History Commons Groups

September 23, 2008

New FOIA Request Filed: Restrictions on Dissemination of NSA Information

Filed under: Complete 911 Timeline — kevinfenton @ 1:58 am
Tags: , , , , ,

I have filed a new FOIA request for four NSA documents. The documents relate to restrictions on the dissemination of NSA information inside the FBI. The restrictions were implemented in December 1999 because of the surveillance of three US persons somehow linked to Osama bin Laden outside the US by the NSA during the Millennium alert. Had the surveillance been inside the US, a warrant would have been obtained under the Foreign Intelligence Surveillance Act (FISA) and the information would have been covered by the 1995 procedures (a.k.a. “the Wall”). These procedures regulated the passage of information between intelligence agents in the FBI and criminal prosecutors (as well as criminal investigators at the FBI).
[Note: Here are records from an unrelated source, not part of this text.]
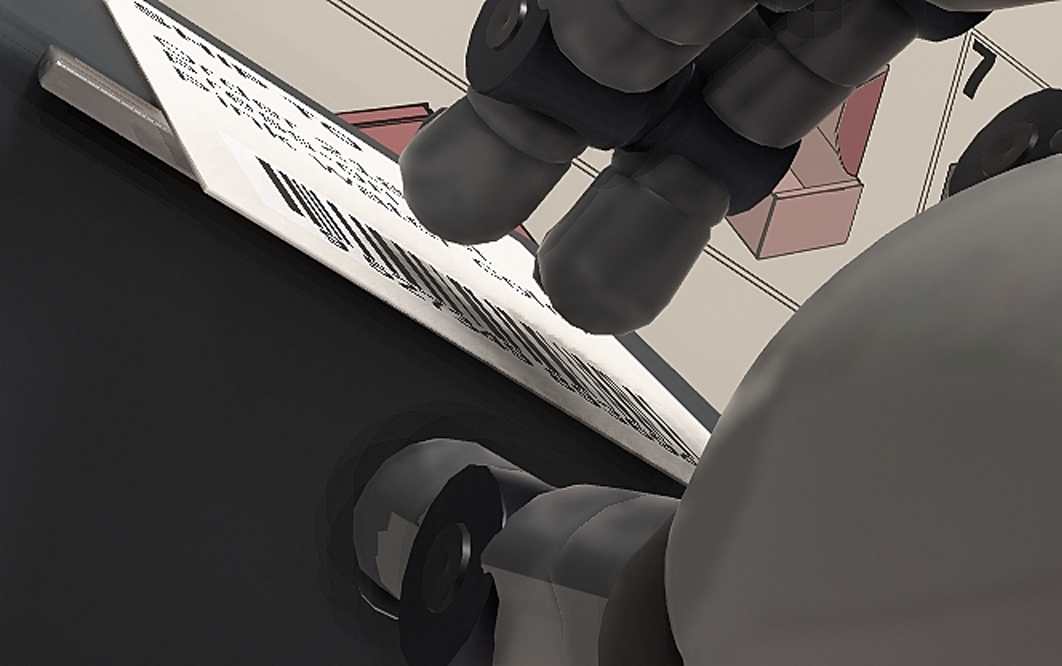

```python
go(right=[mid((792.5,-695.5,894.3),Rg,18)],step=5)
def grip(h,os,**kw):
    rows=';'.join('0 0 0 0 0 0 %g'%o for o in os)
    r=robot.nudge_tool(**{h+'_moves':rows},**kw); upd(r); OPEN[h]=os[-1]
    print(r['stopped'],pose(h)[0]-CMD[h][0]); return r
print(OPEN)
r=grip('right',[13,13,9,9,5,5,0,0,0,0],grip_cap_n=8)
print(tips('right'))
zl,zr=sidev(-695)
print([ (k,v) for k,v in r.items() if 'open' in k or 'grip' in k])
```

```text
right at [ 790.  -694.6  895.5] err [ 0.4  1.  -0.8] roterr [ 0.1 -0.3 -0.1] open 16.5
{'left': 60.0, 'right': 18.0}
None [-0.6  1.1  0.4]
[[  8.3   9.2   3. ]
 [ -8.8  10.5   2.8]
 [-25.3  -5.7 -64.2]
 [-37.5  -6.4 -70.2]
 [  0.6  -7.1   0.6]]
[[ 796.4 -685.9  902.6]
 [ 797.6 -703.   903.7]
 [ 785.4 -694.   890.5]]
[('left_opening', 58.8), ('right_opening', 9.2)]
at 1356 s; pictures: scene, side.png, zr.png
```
The DoJ asked the NSA to put a caveat on the reports of this surveillance saying that if an intelligence investigator wanted to share it with a criminal prosecutor (or criminal agent at the FBI), then he had to get permission to pass it over the wall. The NSA then said it couldn’t do this, because it would take too long for it to figure out what information came from where. So it put caveats on all its bin Laden-related reports, making it harder for criminal prosecutors and criminal FBI agents to get access to NSA information about bin Laden and his little helpers.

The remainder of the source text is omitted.